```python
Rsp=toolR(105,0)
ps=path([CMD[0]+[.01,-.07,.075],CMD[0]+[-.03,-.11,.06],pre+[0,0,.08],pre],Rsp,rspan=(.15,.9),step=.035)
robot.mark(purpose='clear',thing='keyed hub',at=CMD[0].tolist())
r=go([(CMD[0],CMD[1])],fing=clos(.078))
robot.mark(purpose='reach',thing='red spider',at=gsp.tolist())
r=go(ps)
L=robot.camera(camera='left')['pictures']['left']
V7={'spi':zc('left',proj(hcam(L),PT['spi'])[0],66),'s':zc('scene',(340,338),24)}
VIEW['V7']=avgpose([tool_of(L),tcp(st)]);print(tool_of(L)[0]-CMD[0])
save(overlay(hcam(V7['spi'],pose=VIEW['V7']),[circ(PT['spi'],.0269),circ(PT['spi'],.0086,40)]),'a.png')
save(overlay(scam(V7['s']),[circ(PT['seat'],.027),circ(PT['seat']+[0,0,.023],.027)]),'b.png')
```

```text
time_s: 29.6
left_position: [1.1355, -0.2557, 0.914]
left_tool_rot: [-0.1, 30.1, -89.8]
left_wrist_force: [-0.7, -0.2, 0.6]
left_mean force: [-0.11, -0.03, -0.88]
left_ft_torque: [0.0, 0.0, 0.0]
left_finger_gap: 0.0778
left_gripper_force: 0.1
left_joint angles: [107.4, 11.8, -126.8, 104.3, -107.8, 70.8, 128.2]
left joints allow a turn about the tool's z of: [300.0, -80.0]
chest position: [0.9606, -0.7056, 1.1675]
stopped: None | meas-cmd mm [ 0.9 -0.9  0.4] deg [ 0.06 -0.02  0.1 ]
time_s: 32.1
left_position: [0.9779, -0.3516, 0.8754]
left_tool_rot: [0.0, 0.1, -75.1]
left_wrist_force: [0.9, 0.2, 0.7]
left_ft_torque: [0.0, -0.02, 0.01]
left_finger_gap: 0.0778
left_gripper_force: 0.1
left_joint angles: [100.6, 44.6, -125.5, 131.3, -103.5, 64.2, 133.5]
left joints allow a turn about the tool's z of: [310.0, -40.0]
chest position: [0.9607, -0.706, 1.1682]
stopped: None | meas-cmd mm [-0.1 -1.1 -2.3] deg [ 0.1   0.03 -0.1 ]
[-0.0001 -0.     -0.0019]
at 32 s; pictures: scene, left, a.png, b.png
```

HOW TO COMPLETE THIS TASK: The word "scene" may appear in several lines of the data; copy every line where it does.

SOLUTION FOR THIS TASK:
V7={'spi':zc('left',proj(hcam(L),PT['spi'])[0],66),'s':zc('scene',(340,338),24)}
at 32 s; pictures: scene, left, a.png, b.png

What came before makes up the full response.